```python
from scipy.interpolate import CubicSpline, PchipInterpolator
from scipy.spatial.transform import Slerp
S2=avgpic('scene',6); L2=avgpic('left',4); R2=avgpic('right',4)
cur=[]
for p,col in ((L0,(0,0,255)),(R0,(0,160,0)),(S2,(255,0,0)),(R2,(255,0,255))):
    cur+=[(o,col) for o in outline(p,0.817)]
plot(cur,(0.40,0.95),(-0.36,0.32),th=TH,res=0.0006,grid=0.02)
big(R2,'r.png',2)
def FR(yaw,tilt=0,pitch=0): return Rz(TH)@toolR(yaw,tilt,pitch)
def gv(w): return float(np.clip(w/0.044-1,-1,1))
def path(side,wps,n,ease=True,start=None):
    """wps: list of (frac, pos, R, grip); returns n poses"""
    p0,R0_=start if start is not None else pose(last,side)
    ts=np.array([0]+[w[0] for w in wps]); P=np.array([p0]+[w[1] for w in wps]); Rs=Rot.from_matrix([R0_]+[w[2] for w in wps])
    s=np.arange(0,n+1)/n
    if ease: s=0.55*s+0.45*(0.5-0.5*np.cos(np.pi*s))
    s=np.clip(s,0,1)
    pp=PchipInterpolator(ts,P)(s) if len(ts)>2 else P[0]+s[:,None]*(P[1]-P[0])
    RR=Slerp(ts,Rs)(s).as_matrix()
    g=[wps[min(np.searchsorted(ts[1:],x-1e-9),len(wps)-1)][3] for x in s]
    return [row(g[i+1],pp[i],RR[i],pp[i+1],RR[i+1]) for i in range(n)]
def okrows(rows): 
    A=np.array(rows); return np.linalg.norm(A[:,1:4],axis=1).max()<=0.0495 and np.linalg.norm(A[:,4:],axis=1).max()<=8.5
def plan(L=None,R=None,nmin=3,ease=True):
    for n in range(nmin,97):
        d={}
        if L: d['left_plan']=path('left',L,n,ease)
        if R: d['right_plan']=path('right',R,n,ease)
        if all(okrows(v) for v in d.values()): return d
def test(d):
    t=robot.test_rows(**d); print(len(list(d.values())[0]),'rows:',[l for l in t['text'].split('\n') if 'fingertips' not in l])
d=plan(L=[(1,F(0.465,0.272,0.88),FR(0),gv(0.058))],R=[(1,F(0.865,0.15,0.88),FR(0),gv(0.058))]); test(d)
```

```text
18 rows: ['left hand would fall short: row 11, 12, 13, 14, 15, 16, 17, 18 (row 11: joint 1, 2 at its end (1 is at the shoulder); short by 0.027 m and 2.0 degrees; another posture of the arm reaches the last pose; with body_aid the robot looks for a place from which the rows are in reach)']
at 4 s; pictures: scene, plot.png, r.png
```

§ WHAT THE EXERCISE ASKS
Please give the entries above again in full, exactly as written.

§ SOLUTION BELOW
```python
from scipy.interpolate import CubicSpline, PchipInterpolator
from scipy.spatial.transform import Slerp
S2=avgpic('scene',6); L2=avgpic('left',4); R2=avgpic('right',4)
cur=[]
for p,col in ((L0,(0,0,255)),(R0,(0,160,0)),(S2,(255,0,0)),(R2,(255,0,255))):
    cur+=[(o,col) for o in outline(p,0.817)]
plot(cur,(0.40,0.95),(-0.36,0.32),th=TH,res=0.0006,grid=0.02)
big(R2,'r.png',2)
def FR(yaw,tilt=0,pitch=0): return Rz(TH)@toolR(yaw,tilt,pitch)
def gv(w): return float(np.clip(w/0.044-1,-1,1))
def path(side,wps,n,ease=True,start=None):
    """wps: list of (frac, pos, R, grip); returns n poses"""
    p0,R0_=start if start is not None else pose(last,side)
    ts=np.array([0]+[w[0] for w in wps]); P=np.array([p0]+[w[1] for w in wps]); Rs=Rot.from_matrix([R0_]+[w[2] for w in wps])
    s=np.arange(0,n+1)/n
    if ease: s=0.55*s+0.45*(0.5-0.5*np.cos(np.pi*s))
    s=np.clip(s,0,1)
    pp=PchipInterpolator(ts,P)(s) if len(ts)>2 else P[0]+s[:,None]*(P[1]-P[0])
    RR=Slerp(ts,Rs)(s).as_matrix()
    g=[wps[min(np.searchsorted(ts[1:],x-1e-9),len(wps)-1)][3] for x in s]
    return [row(g[i+1],pp[i],RR[i],pp[i+1],RR[i+1]) for i in range(n)]
def okrows(rows): 
    A=np.array(rows); return np.linalg.norm(A[:,1:4],axis=1).max()<=0.0495 and np.linalg.norm(A[:,4:],axis=1).max()<=8.5
def plan(L=None,R=None,nmin=3,ease=True):
    for n in range(nmin,97):
        d={}
        if L: d['left_plan']=path('left',L,n,ease)
        if R: d['right_plan']=path('right',R,n,ease)
        if all(okrows(v) for v in d.values()): return d
def test(d):
    t=robot.test_rows(**d); print(len(list(d.values())[0]),'rows:',[l for l in t['text'].split('\n') if 'fingertips' not in l])
d=plan(L=[(1,F(0.465,0.272,0.88),FR(0),gv(0.058))],R=[(1,F(0.865,0.15,0.88),FR(0),gv(0.058))]); test(d)
```

```text
18 rows: ['left hand would fall short: row 11, 12, 13, 14, 15, 16, 17, 18 (row 11: joint 1, 2 at its end (1 is at the shoulder); short by 0.027 m and 2.0 degrees; another posture of the arm reaches the last pose; with body_aid the robot looks for a place from which the rows are in reach)']
at 4 s; pictures: scene, plot.png, r.png
```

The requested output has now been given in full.